Monk se sorprendió sonriendo. Ya estaban muy cerca; muy, muy cerca.

– Lo sé -dijo casi entre dientes-. Créame, nunca he tenido tantas ganas como ahora de capturar a un criminal.

Orme no contestó. Siguieron avanzando despacio. Se oía movimiento delante de ellos, como si algo arañara los adoquines. Orme llevó la mano a la pistola.

Una rata marrón salió disparada de un pasaje lateral y pasó a un metro escaso de ellos. Oyeron un grito ahogado seguido de una maldición. ¿Phillips?

La quietud era absoluta. Estaba oscuro, y el olor empeoraba al sumársele el de la cerveza rancia de una taberna cercana. Monk avanzó más deprisa. Nada de aquello haría que Phillips aflojara el paso. Cuanto tenía que temer se encontraba a sus espaldas.

El callejón se bifurcaba, a la izquierda de regreso hacia el muelle, a la derecha adentrándose en un tortuoso laberinto. A mano derecha había un albergue para vagabundos; un hombre tuerto y barrigudo estaba repantigado en el umbral, con un viejo sombrero de copa en precario equilibrio sobre la cabeza.

¿Habría entrado allí Phillips? De súbito Monk cayó en la cuenta de los muchos amigos que Phillips podía tener en aquellos lugares: especuladores que dependieran de su negocio, proveedores y parásitos.

– No -dijo Orme enseguida, apoyando la mano en el brazo de Monk, reteniéndolo con inusitada fuerza-. Si entramos ahí, no volveremos a salir.

Monk se enfadó. Tuvo ganas de discutir.

Pese al juego de las sombras en el semblante de Orme, su determinación era incontestable.

– El puerto no es el único lugar donde hay sitios en los que la policía no puede entrar -dijo a media voz-. No me venga con que la policía de tierra se mete en Bluegate Fields o en Devil's Acre, pues todos sabemos que no es así. Se trata de nosotros contra ellos, y nosotros no siempre ganamos.
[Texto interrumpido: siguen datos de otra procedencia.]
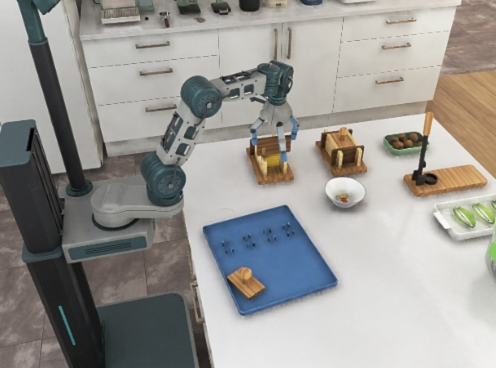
Monk liberó su brazo, pero no se echó para atrás.

– No pienso dejar que ese cabrón se escape -dijo despacio y con toda claridad-. Asesinar a Fig sólo fue una punta de lo que hace, como el mástil de un buque naufragado que emerge de las aguas.

– Habrá una salida trasera -agregó Orme-. Seguramente más de una.
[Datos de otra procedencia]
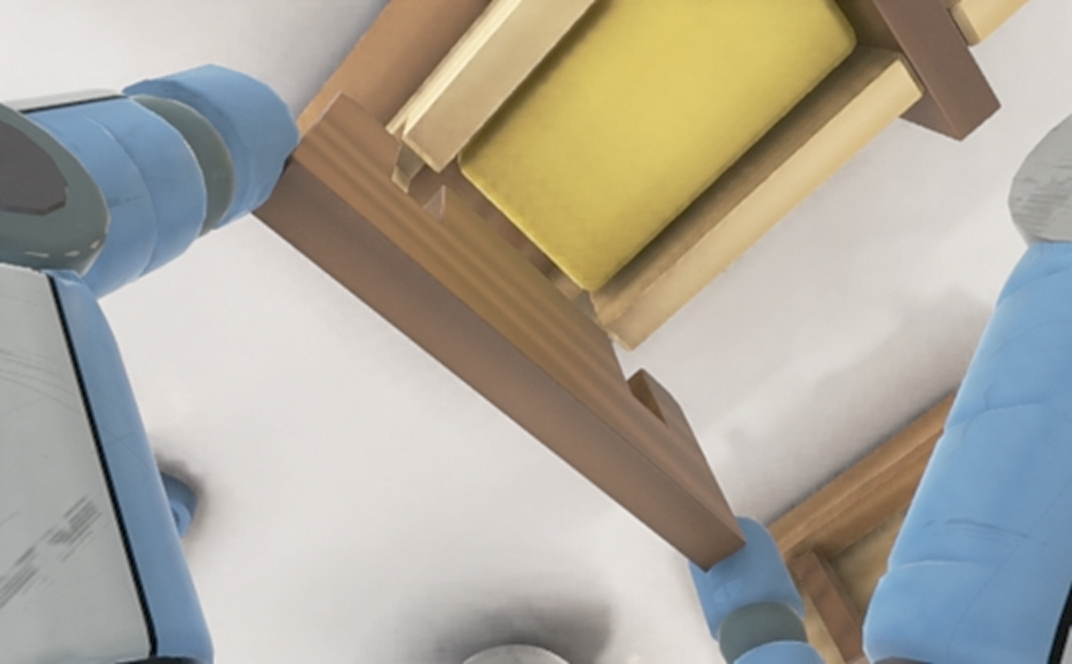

Monk estuvo a punto de espetarle que ya lo sabía, pero se mordió la lengua. Orme merecía capturar a Phillips tanto como Monk, quizás incluso más. Había trabajado con Durban en el caso desde el principio. La única diferencia era que la muerte de Durban no tenía nada que ver con él y mucho, en cambio, con Monk.

Continuaron por el callejón principal, alejándose del muelle con más rapidez. Había portales a ambos lados y a veces pasajes de menos de un metro de anchura, por lo general sin salida, de tres o cuatro metros de largo.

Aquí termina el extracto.